Samar-samar Gus Agam bisa mendengar percakapan Ibu-ibu dan Bapak-bapak yang berjalan pulang meninggalkan makam wanita yang dia cari.

"Assalamualaikum" ucap Gus Agam saat tiba di makam Ibu Zainab.

"Waalaikumussalam" jawab Jasmine dengan medongaknya kepalanya ke arah sumber suara. Meski dengan mata yang membengkak, paras Jasmine tetap terlihat manis dibaluti hijab hitam.

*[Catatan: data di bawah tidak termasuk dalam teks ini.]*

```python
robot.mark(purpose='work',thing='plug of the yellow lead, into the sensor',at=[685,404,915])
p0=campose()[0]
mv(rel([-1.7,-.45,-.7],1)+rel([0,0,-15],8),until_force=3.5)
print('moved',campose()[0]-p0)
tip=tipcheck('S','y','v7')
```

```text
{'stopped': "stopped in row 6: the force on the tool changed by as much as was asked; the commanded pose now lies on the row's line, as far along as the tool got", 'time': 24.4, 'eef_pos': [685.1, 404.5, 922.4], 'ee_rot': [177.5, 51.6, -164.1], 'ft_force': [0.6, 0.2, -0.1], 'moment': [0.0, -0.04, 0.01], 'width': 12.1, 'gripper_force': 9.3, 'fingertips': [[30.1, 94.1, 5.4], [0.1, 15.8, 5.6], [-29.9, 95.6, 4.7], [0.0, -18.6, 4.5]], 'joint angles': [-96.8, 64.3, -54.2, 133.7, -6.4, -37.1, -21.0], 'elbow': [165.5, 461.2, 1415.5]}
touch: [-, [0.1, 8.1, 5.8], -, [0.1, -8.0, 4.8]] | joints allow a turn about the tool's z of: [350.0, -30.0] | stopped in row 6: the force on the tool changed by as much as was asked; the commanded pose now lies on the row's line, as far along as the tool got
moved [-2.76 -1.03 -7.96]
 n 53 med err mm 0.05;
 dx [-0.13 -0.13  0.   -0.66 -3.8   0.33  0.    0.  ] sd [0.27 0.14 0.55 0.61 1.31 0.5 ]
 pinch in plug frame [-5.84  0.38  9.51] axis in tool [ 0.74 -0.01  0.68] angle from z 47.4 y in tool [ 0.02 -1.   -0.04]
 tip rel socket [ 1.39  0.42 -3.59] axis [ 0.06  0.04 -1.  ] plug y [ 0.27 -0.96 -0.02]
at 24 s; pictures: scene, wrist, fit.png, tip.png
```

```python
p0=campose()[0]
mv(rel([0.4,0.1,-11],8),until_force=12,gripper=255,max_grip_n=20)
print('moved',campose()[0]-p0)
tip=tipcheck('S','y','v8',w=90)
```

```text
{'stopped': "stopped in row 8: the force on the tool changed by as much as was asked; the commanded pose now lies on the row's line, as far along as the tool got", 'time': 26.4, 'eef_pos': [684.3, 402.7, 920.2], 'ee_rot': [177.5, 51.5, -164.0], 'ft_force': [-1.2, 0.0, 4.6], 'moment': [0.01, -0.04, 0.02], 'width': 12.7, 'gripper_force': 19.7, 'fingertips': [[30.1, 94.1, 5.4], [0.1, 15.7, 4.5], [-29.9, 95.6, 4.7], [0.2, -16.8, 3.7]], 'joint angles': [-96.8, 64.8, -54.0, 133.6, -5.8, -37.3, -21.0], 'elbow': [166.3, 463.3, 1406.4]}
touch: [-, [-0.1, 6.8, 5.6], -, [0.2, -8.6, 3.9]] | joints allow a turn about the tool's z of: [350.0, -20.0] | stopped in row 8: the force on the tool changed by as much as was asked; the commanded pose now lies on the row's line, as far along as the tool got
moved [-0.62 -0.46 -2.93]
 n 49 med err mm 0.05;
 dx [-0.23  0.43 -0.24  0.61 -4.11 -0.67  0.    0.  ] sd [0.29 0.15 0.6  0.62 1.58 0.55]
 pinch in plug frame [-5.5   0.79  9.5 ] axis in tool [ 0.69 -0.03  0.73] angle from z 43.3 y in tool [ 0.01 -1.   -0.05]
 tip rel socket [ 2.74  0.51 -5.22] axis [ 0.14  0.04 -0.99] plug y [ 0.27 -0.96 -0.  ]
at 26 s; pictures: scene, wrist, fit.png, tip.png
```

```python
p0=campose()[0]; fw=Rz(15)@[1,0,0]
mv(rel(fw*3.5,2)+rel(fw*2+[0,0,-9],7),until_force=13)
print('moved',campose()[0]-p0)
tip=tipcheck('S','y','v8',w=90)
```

Gus Agam ikut berjongkok beberapa jarak di samping Jasmine.

"Hust, siapa tuh? Kayaknya cowok baik-baik sih dari penampilannya".

"Enggak kayak biasanya, temen si Jasmine kan orang enggak benar semua".

"Iya tuh Ibunya aja meninggal karena itu si Naomi sahabat Jasmine yang melapor kalau Jasmine jual diri".

"Tega banget sih, kita aja ya, sudah tahu kalau si Jasmine kerjaannya jual diri, enggak pernah sekalipun tega ngomong ke Ibu Zainab".

Bisik-bisik orang yang masih berdiri disekitar Jasmine terdengar jelas, seperti tidak peduli dengan perasaan Jasmine mereka sibuk membicarakan Jasmine dan Almarhumah Ibunya.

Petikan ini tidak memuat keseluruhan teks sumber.